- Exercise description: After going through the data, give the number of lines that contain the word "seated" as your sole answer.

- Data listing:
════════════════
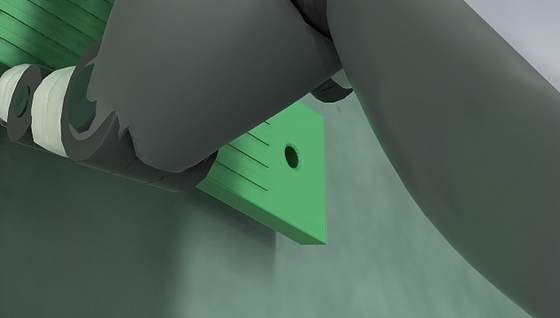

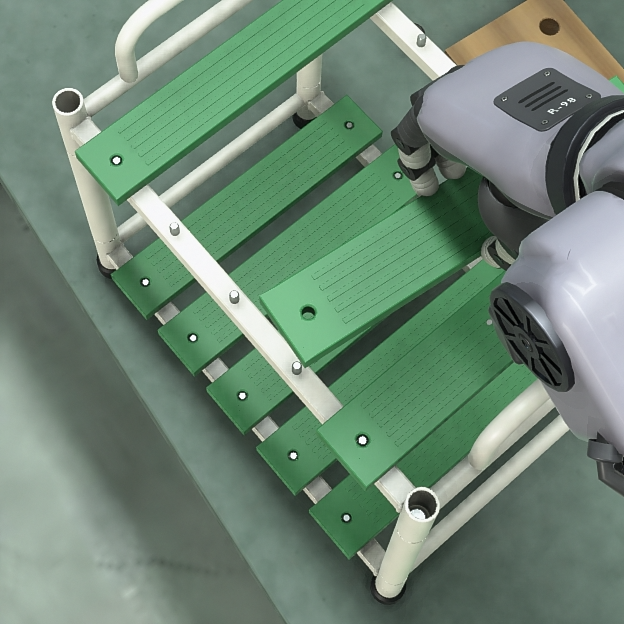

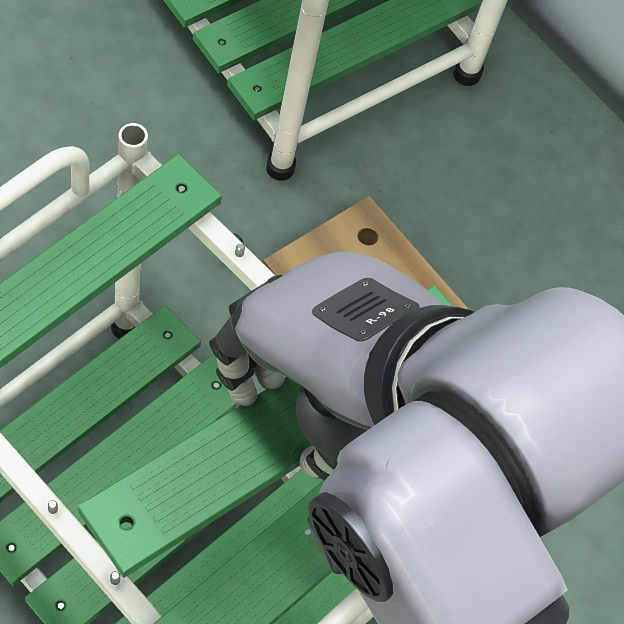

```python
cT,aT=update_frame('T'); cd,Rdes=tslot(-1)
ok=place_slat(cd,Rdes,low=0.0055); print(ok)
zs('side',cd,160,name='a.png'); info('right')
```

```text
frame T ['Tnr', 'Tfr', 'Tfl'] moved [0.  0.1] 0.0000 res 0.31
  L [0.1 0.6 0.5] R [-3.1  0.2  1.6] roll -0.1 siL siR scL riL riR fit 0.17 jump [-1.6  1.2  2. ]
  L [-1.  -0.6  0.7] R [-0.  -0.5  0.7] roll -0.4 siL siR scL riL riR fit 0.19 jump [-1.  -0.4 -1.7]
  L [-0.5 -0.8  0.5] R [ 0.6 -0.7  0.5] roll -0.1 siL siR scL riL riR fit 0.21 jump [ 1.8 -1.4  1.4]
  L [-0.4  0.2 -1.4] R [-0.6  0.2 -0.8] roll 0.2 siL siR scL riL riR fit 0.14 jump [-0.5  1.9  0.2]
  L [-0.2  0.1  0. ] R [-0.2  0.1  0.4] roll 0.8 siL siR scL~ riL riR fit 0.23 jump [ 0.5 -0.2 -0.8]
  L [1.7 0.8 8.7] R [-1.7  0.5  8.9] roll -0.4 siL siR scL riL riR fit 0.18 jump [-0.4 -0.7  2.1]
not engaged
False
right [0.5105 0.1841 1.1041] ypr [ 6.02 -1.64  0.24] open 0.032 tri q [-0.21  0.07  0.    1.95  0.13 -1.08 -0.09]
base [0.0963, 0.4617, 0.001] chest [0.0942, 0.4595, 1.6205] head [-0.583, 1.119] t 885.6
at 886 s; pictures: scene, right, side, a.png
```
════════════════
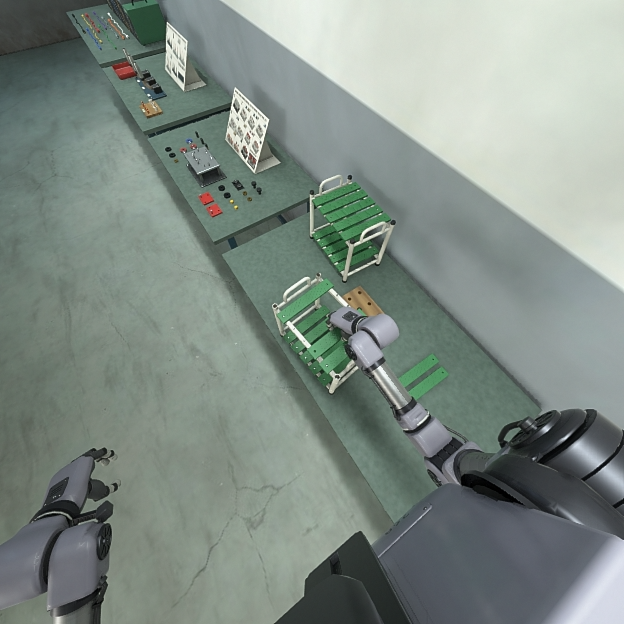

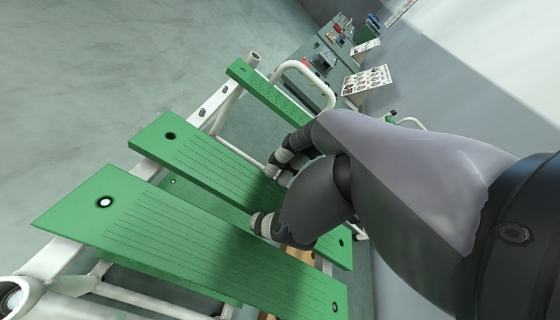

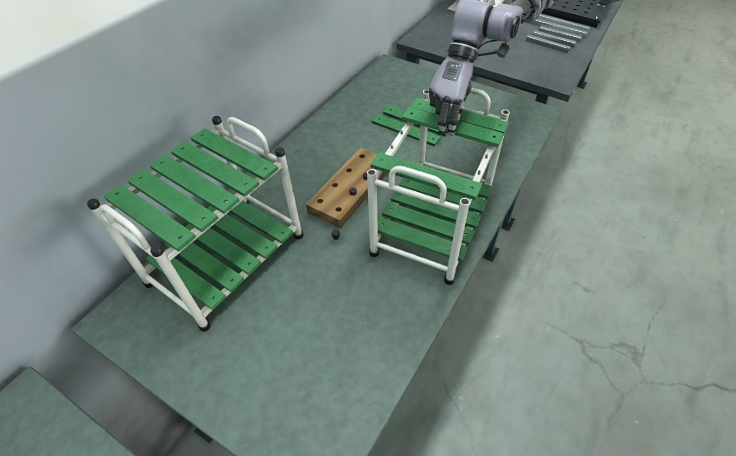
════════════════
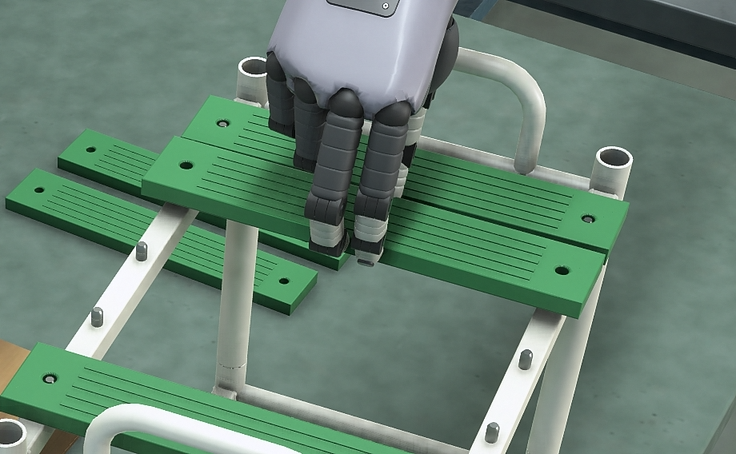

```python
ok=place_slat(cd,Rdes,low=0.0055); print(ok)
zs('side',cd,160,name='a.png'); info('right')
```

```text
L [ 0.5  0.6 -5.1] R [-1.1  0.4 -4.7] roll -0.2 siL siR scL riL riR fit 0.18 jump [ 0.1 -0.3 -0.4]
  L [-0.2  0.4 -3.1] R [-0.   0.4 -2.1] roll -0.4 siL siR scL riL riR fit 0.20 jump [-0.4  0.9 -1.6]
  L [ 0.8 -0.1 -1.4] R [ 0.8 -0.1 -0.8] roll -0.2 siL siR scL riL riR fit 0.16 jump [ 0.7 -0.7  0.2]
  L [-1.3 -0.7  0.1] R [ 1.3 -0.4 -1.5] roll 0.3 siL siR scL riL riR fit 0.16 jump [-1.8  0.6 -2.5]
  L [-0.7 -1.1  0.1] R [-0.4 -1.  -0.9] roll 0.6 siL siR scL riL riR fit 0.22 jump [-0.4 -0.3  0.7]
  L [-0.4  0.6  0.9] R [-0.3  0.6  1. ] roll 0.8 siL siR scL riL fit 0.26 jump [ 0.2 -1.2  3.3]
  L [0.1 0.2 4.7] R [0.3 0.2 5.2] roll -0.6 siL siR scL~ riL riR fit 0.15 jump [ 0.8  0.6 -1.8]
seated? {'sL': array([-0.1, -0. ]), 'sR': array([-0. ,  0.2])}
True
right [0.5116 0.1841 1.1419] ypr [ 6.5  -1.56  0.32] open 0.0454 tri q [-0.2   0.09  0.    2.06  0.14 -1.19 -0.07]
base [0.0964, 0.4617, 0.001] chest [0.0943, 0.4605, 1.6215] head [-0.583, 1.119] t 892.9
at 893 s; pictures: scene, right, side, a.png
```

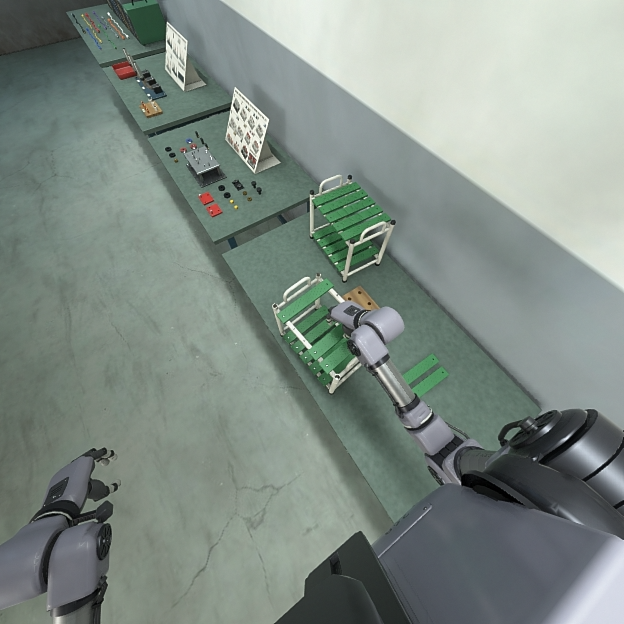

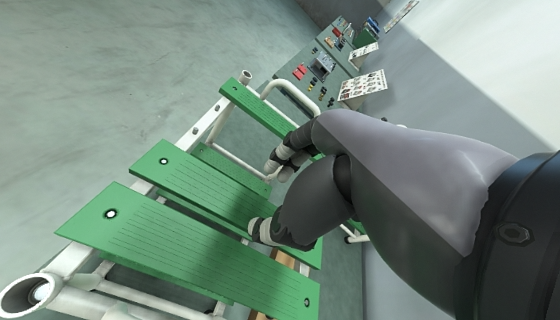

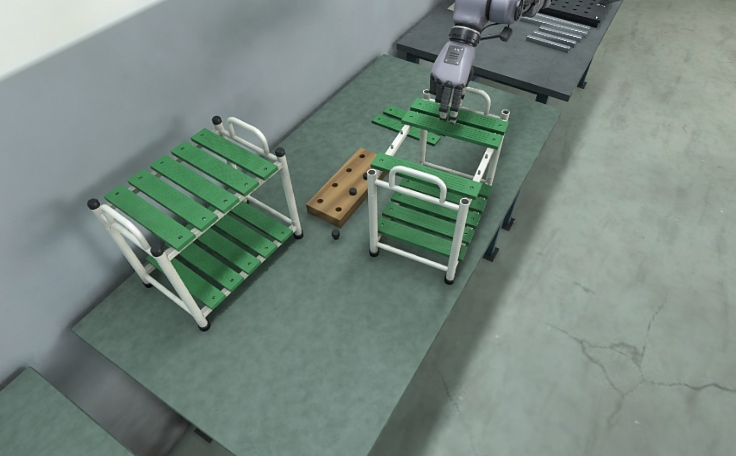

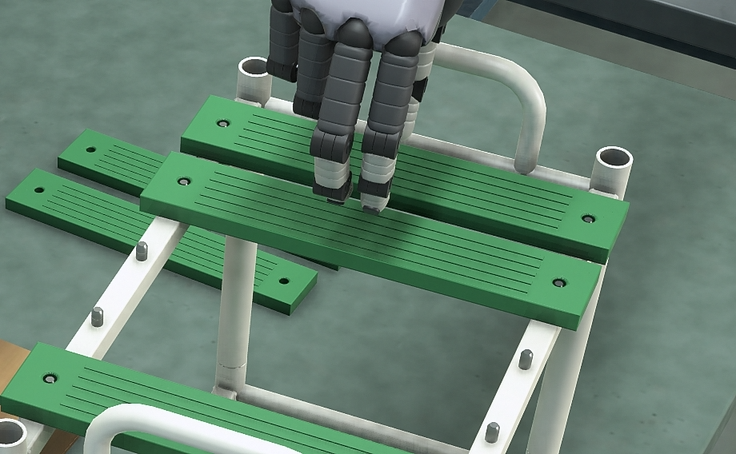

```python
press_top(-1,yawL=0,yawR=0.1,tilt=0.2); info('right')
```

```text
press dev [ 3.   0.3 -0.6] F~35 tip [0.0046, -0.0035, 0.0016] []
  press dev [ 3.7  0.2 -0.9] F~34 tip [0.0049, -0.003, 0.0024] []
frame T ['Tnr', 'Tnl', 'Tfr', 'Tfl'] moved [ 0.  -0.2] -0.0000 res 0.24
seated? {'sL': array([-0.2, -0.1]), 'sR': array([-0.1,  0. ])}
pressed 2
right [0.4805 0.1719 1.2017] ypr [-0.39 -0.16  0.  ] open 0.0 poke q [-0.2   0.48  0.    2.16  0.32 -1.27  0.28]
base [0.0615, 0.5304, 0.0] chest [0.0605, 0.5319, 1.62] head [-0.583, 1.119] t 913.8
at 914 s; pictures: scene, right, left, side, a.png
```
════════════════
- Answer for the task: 2